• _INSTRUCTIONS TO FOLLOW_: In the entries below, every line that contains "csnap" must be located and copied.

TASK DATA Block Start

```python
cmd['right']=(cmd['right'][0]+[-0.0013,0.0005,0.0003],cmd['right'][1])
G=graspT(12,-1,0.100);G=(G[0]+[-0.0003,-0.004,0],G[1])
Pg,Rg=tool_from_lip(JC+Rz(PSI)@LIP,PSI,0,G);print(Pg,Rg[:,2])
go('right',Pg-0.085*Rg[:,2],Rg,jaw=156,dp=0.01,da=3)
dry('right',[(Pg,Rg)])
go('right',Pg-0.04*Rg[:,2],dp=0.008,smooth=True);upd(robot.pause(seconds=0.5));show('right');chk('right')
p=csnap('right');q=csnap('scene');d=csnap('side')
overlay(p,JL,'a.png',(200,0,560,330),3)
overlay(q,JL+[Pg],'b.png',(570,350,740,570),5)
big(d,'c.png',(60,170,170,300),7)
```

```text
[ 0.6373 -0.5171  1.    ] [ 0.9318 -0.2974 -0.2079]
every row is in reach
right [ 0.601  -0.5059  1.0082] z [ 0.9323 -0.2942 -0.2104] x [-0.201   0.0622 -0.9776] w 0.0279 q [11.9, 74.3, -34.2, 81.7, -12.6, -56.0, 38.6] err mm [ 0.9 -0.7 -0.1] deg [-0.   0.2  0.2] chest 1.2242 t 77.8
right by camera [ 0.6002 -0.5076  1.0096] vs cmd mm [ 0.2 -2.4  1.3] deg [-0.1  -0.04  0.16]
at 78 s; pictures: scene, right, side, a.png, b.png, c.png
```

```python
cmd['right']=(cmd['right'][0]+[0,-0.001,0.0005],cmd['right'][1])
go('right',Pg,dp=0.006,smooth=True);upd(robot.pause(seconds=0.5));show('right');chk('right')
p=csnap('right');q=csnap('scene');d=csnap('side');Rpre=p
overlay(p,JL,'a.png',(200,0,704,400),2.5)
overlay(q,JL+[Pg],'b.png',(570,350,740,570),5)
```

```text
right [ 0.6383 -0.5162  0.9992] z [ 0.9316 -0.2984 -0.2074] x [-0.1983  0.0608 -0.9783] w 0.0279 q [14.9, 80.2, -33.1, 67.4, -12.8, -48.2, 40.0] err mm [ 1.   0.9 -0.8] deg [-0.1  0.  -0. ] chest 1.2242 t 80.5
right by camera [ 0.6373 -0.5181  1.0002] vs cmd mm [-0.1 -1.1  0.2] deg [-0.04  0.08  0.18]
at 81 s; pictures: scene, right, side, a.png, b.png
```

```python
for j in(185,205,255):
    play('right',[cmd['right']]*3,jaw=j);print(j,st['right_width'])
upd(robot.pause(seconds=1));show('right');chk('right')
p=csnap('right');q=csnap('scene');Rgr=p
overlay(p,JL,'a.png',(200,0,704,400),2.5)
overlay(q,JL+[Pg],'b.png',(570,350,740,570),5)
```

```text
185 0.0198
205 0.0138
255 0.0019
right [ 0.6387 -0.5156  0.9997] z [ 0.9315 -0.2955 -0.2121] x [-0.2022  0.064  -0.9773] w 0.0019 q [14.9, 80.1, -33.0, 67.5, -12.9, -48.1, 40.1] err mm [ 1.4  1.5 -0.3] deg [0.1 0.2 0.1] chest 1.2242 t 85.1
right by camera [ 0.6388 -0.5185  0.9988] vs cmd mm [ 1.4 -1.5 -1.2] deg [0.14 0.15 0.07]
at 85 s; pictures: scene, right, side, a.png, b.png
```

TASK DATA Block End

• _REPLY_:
p=csnap('right');q=csnap('scene');d=csnap('side')
p=csnap('right');q=csnap('scene');d=csnap('side');Rpre=p
p=csnap('right');q=csnap('scene');Rgr=p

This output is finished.